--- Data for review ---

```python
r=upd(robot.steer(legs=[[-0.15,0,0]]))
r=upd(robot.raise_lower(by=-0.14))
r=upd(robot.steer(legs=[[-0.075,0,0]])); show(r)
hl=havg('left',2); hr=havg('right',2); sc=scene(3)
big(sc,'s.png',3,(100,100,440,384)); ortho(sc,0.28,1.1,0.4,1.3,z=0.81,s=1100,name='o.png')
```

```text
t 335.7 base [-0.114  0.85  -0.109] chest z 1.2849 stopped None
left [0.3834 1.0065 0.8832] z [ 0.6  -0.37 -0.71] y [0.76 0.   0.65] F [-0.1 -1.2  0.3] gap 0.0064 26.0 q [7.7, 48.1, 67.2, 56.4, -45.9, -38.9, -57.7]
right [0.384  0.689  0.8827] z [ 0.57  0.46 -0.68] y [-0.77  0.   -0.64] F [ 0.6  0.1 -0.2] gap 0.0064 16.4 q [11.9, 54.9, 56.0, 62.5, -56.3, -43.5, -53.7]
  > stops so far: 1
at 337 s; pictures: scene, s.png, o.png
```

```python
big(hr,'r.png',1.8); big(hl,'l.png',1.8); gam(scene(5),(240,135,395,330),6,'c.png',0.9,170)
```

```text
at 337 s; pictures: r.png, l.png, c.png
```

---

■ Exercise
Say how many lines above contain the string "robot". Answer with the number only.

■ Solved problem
3